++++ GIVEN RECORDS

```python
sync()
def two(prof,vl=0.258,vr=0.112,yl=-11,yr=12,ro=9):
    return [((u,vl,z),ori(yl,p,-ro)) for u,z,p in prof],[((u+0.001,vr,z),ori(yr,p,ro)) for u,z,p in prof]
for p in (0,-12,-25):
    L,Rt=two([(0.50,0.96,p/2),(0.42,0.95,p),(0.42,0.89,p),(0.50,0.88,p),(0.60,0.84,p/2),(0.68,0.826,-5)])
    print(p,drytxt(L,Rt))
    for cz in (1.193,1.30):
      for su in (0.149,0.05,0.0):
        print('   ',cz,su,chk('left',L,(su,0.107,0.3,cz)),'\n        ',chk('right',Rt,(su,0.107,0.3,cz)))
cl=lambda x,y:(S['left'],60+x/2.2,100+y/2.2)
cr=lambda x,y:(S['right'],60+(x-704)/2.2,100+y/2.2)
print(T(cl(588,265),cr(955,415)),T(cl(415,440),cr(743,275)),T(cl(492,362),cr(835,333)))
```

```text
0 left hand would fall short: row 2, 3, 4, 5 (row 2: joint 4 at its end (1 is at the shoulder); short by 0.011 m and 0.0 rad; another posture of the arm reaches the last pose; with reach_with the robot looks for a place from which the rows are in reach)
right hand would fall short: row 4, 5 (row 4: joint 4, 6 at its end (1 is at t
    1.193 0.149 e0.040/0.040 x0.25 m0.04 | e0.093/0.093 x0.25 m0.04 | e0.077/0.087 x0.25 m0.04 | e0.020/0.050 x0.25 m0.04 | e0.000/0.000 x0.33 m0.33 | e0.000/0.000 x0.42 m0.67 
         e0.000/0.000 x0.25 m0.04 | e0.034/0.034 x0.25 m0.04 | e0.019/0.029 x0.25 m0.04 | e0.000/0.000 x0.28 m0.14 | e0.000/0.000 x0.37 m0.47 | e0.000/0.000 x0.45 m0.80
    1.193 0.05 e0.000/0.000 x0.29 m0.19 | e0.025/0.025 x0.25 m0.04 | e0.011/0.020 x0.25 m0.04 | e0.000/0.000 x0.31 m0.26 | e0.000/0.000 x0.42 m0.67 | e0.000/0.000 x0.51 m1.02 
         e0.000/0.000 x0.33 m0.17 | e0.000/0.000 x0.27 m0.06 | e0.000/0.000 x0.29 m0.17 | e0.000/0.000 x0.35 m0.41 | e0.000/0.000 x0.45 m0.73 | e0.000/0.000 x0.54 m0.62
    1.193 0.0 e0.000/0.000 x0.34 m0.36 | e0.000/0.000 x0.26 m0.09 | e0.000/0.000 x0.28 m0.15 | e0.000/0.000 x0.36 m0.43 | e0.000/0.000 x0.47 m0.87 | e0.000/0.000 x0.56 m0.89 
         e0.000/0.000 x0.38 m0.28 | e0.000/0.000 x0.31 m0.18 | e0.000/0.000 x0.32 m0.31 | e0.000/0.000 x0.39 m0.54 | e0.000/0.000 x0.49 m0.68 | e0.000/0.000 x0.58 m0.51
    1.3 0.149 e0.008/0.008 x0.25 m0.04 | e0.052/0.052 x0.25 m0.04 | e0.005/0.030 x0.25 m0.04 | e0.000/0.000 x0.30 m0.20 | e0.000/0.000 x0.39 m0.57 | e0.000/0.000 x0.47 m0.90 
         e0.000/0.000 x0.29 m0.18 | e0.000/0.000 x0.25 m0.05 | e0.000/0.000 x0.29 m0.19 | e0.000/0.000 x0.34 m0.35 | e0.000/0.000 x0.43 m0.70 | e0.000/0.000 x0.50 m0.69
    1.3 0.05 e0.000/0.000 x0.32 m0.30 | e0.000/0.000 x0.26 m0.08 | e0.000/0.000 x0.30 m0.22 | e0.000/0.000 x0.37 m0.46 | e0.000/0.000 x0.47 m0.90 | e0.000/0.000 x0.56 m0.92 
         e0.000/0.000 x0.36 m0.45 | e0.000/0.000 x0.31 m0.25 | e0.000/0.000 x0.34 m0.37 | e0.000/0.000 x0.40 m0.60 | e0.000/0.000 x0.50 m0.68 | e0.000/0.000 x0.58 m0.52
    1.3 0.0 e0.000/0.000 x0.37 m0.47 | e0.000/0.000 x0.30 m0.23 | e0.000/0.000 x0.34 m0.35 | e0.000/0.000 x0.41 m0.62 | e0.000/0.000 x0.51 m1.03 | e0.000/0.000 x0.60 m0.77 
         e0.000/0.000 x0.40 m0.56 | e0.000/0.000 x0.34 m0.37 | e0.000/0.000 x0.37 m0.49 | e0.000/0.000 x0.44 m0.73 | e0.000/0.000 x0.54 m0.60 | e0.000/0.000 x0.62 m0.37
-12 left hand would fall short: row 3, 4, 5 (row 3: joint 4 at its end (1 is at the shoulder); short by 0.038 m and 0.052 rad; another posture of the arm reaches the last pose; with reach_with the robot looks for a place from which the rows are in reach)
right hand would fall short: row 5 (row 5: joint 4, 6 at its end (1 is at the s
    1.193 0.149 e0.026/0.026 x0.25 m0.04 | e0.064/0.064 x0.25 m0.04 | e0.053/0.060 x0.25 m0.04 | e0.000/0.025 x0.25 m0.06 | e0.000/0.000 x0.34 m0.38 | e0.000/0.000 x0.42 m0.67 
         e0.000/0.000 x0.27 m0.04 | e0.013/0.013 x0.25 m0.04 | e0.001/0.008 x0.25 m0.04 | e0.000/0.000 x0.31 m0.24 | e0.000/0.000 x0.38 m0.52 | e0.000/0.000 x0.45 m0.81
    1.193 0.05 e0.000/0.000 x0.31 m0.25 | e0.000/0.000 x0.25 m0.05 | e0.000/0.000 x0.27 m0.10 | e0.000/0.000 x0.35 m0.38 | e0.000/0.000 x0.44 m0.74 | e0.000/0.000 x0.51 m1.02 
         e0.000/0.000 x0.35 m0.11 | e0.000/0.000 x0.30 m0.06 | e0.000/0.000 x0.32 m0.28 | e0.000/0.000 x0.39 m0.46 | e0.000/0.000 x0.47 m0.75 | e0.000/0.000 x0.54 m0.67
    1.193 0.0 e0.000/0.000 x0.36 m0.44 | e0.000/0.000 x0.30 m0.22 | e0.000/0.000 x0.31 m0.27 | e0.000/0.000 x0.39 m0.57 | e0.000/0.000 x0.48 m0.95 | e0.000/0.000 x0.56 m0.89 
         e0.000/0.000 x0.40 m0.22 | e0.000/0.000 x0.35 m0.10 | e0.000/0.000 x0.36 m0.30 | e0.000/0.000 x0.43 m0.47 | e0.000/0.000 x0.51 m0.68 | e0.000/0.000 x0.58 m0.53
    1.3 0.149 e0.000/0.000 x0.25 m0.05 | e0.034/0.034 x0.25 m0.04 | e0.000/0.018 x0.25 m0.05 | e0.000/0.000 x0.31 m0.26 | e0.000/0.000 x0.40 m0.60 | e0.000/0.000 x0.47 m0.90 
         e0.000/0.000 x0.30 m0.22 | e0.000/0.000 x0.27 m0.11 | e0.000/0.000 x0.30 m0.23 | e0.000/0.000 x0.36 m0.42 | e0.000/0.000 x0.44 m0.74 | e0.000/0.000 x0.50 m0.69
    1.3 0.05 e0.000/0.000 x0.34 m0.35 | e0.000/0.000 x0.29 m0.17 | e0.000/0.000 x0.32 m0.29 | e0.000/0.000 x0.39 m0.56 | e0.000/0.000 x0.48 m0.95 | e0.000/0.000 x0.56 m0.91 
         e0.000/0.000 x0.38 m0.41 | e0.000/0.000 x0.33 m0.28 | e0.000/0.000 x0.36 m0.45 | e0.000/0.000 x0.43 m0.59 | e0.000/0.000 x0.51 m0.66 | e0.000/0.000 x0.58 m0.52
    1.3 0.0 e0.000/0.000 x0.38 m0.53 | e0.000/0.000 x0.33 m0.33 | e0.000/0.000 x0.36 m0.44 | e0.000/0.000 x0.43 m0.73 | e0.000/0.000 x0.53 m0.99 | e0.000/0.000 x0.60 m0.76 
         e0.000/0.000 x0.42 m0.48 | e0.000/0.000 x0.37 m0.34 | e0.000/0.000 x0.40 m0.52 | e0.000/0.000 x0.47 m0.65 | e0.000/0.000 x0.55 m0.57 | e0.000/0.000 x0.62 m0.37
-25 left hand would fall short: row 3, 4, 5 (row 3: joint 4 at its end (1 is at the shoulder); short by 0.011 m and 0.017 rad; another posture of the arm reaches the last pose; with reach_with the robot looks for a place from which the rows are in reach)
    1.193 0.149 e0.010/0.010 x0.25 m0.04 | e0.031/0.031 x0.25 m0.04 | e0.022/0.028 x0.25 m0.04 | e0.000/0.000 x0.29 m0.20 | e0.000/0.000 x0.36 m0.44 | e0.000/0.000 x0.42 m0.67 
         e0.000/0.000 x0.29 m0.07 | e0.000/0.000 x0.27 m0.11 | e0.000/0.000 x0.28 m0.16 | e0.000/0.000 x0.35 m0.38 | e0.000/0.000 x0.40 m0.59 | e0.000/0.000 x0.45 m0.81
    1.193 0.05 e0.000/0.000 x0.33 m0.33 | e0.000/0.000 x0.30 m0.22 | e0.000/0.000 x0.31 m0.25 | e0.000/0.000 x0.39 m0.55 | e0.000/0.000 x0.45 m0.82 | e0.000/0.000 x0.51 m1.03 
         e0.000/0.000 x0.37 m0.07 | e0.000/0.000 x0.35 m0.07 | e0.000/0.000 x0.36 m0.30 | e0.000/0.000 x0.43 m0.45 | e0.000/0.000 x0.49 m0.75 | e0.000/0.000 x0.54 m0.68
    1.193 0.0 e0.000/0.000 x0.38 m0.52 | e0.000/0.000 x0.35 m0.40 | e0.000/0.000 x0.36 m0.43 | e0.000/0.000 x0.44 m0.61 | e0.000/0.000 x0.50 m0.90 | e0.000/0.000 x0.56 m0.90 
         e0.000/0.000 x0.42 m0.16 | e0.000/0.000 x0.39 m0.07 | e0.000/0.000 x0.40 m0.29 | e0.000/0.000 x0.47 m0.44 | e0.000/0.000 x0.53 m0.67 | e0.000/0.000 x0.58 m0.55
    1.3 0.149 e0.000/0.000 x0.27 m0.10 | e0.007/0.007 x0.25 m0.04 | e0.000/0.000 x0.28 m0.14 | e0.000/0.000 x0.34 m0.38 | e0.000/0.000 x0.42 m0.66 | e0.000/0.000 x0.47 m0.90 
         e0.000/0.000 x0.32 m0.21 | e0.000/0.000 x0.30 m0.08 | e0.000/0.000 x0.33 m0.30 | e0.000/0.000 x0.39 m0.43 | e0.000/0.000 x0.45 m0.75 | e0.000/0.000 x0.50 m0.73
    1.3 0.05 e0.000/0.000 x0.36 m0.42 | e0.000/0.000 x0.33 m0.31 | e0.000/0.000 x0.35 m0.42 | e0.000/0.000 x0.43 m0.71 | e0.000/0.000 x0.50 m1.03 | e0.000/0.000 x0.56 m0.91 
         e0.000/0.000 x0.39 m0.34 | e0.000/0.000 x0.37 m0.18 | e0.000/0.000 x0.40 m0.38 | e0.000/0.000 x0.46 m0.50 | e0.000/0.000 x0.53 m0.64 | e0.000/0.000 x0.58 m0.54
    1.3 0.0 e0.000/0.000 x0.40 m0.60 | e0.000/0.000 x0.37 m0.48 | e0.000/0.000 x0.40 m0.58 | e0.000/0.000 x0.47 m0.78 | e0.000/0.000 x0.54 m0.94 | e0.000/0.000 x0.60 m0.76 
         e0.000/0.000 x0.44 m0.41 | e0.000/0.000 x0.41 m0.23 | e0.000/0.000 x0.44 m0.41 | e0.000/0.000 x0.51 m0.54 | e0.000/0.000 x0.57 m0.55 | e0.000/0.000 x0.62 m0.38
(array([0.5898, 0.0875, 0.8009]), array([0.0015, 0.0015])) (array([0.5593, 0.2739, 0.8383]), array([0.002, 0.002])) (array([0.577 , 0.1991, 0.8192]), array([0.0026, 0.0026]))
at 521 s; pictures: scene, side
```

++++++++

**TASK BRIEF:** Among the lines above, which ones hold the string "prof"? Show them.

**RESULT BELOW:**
def two(prof,vl=0.258,vr=0.112,yl=-11,yr=12,ro=9):
    return [((u,vl,z),ori(yl,p,-ro)) for u,z,p in prof],[((u+0.001,vr,z),ori(yr,p,ro)) for u,z,p in prof]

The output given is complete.